Теперь оппоненты пытаются извлечь выгоду из ослабевающей воли и уверенности Америки. Несвязанные необходимостью искать национальный консенсус и использовать все дипломатические инструменты, прежде чем применять военную силу под самыми различными предлогами, враги Америки пытаются поставить нас в тупик. К примеру, президент России Владимир Путин, осознавая, какими могут оказаться экономические и политические последствия открытого вторжения на Украину, очевидно, решил ограничиться разжиганием в этой стране беспорядков, которые помешают Евросоюзу и НАТО принять ее в свои члены. И он может продолжать действовать в таком ключе бесконечно.
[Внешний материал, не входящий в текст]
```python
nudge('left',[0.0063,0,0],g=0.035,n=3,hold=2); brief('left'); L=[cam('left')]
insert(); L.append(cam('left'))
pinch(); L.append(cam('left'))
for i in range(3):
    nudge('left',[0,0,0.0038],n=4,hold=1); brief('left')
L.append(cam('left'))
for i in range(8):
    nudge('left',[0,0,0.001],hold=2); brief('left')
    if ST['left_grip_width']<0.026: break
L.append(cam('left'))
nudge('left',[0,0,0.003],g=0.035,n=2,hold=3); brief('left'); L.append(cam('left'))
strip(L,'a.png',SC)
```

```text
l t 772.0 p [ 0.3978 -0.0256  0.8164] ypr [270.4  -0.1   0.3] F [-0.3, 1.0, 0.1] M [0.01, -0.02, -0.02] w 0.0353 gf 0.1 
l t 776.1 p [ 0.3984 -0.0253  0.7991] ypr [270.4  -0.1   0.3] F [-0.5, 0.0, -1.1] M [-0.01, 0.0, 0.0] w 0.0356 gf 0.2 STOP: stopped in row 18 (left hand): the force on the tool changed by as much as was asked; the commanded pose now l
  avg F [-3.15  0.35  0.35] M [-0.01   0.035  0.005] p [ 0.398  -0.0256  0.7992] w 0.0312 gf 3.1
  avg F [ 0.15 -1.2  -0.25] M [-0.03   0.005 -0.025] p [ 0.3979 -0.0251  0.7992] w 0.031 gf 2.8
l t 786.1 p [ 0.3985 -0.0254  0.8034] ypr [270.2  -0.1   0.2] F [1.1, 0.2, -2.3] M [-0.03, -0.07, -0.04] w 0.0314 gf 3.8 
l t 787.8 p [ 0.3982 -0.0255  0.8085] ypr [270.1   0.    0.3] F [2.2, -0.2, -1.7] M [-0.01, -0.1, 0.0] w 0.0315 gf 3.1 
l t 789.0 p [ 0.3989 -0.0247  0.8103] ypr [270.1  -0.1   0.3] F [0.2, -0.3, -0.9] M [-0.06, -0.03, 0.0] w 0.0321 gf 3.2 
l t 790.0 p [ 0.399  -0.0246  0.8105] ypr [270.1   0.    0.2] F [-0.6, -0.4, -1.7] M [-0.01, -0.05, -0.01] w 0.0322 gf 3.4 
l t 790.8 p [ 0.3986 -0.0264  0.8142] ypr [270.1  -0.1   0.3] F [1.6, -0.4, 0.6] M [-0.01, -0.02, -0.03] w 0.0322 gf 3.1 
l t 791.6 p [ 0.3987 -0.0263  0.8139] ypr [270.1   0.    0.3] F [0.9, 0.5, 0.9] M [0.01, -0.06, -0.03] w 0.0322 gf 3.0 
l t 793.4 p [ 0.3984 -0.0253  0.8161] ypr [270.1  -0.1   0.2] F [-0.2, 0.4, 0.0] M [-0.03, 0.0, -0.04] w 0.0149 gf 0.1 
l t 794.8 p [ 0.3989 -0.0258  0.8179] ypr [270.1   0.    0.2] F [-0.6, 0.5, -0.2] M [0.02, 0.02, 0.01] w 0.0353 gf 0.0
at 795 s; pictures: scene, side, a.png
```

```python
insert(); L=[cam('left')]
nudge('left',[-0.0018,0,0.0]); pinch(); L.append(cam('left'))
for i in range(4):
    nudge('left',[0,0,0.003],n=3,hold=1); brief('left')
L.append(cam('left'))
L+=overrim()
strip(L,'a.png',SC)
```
Тем не менее, США отстают от него ровно на один шаг, разрабатывая экономические санкции и реагируя на предыдущие маневры Путина вместо того, чтобы просчитать его следующий шаг.
Тем не менее, слухи о закате Америки, возможно, являются несколько преждевременными. Поскольку США до сих пор обладают достаточной экономической и военной силой, чтобы быть мировой сверхдержавой, некоторые аналитики по вопросам внешней политики и национальной безопасности считают, что Америку ожидает еще несколько десятилетий господства в мире. Однако они упускают главное: вопрос заключается не в том, обладают ли США необходимым запасом ресурсов для того, чтобы быть сверхдержавой, а в том, есть у них для этого уверенность и желание.
Президентские выборы 2016 года станут ключевым сигналом. Вопросы внешней политики и политики безопасности будут играть довольно ограниченную роль в этой кампании. И в этом нет ничего необычного, особенно учитывая то, что между двумя партиями существует некий консенсус относительно роли Америки в мире. Однако если один или оба кандидата будут открыто выступать за отсоединение США от остального мира — если лозунг Джорджа МакГоверна (George McGovern) «Вернись домой, Америка» 1972 года снова вернется в мейнстрим политического дискурса — это докажет, что США больше не хотят быть сверхдержавой и что сейчас происходит формирование совершенно иной системы международной безопасности. Так и произойдет, если кандидат от Республиканской партии выступит за уменьшение роли Америки в мире. В этом случае станет очевидным то, что утрата желания и уверенности — это не просто «эффект Обамы», а возвращение к американской исторической норме, предполагающей выборочное, эпизодическое участие в системе поддержки глобальной безопасности.